Abstract 2071: Genome-wide Association Study Identifies Genes Linking Abdominal Fat, Inflammation and Other Cardiovascular Disease Risk Factors in the Quebec Family Study
Background: Inflammation is a common feature of abdominal obesity, type-2 diabetes and cardiovascular disease (CVD). Since adipose tissue secretes large amounts of atheroinflammatory molecules, we hypothesized that genes influencing abdominal fat level could also influence cardiometabolic risk factors.
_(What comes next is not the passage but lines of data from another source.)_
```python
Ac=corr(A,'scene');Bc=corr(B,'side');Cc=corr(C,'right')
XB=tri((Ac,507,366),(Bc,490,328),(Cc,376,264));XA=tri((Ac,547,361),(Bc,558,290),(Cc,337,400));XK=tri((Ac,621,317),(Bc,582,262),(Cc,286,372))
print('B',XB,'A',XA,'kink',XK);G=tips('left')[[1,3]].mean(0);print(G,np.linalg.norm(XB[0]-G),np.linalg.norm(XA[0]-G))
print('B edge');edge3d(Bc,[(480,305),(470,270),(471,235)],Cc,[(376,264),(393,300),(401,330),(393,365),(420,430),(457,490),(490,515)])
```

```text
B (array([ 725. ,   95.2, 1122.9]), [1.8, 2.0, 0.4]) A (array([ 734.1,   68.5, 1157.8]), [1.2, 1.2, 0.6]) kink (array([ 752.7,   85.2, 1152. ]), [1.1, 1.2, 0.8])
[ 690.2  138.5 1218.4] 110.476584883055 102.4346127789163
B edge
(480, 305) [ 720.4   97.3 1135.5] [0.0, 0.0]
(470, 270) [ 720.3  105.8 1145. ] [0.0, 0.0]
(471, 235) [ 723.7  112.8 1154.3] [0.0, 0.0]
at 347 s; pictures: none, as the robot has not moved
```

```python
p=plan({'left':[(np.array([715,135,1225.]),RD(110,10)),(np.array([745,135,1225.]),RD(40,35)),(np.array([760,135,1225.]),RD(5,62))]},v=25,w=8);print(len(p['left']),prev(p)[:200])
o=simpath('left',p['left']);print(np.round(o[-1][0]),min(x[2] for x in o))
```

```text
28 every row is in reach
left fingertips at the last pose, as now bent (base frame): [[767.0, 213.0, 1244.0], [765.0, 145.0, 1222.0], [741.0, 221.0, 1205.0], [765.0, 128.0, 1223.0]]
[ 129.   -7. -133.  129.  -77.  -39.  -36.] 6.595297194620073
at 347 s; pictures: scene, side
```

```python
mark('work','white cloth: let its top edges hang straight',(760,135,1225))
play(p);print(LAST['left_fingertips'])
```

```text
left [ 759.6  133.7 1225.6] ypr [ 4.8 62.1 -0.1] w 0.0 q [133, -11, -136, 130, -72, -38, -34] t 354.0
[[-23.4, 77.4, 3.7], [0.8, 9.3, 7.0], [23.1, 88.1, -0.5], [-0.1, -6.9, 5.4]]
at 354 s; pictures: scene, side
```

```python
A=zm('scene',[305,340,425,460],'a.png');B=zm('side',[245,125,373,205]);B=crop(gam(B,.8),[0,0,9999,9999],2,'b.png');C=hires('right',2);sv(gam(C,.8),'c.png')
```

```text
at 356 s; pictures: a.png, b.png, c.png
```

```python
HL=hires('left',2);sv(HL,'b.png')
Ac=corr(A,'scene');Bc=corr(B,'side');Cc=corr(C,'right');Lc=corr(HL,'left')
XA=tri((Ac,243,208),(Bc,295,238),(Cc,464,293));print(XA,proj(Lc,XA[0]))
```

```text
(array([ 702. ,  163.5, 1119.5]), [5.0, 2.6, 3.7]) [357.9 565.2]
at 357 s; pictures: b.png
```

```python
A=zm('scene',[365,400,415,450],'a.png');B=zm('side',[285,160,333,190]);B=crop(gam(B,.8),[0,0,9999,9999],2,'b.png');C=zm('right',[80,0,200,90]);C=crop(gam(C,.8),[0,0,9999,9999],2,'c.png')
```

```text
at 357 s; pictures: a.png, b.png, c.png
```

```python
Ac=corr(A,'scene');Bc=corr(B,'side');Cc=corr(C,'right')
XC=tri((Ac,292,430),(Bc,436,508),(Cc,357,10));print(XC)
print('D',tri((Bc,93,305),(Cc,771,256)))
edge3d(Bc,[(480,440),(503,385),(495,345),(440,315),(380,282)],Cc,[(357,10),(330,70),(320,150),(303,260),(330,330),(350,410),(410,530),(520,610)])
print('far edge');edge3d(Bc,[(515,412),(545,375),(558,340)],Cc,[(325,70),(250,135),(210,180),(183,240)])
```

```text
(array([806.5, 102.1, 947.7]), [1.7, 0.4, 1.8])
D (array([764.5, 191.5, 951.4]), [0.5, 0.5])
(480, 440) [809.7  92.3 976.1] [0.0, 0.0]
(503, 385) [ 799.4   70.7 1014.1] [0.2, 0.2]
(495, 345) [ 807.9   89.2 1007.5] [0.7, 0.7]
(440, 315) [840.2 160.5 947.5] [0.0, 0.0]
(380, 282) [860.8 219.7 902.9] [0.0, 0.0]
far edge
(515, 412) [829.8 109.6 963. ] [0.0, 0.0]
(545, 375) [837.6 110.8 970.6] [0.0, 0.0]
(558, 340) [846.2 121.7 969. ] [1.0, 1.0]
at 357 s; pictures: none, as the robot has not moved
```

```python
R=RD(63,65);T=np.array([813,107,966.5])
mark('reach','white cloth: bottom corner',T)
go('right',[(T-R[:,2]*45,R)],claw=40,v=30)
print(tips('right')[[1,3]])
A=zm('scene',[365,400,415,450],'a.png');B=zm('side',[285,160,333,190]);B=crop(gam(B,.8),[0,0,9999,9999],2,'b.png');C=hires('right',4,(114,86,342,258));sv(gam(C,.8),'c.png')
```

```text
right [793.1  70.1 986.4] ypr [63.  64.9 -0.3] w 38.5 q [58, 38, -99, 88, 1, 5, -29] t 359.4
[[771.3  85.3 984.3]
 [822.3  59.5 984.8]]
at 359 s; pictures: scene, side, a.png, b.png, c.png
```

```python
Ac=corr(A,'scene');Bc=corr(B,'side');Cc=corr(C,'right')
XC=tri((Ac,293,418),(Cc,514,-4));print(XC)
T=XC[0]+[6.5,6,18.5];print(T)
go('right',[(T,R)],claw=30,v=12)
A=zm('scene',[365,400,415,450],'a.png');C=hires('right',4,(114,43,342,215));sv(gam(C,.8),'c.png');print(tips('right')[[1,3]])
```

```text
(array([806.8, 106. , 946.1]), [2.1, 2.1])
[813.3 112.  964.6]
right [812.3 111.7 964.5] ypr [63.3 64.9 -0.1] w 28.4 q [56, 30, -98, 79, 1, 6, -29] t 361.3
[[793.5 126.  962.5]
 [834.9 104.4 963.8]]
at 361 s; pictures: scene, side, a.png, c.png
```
Methods: We performed a genome-wide association study (GWAS) of abdominal fat, adipocytokines and CVD risk factors in 929 subjects from the Quebec Family Study using the Human Illumina 610-Quad chip. Abdominal fat phenotypes included waist circumference (WC), visceral (VAT), subcutaneous (SAT) and total (TAT) abdominal adipose tissue areas measured by computed tomography. Circulating levels of C-reactive protein (CRP), adiponectin (ADIPO), interleukin-6 (IL6) and tumor necrosis factor-alpha (TNFα) and several CVD risk factors including blood pressure (BP), blood lipids and fasting levels of glucose (GLU) and insulin (INS) were also measured. A total of 543,714 autosomal SNPs were tested for association using the measured genotype approach implemented in SOLAR that takes into account the non-independence among family members.
Results: In the primary analyses, the best hits (SNPs with the lowest p-values) for each of the age-sex- and BMI-adjusted abdominal fat phenotypes were found in/near three genes located on chromosomes 6q25 for WC (p =3.1 ×10−7), 16q24 for SAT (p =1.6 ×10−7) and 4q31 for VAT (2.6 × 10−6), respectively. Several SNPs in each of these genes were also found to be pleiotropically associated (p <0.001) with many CVD risk factors. SNPs in the gene associated with SAT were also associated with CRP, ADIPO, IL6, TNFα, BP, blood lipids, GLU and INS. Similarly, SNPs in the gene associated with VAT were also associated with CRP, ADIPO, TNFα, BP, HDL-cholesterol, GLU and INS, while SNPs in the gene associated with WC were also associated with CRP, ADIPO, IL6, BP, triglycerides and GLU.
Conclusion: Although some of the associations reported here do not reach the formal threshold of genome-wide significance (5.0 × 10−7), they suggest the presence of molecular links between abdominal obesity, inflammation and cardiometabolic risk factors. Replication studies of the associations reported herein are warranted.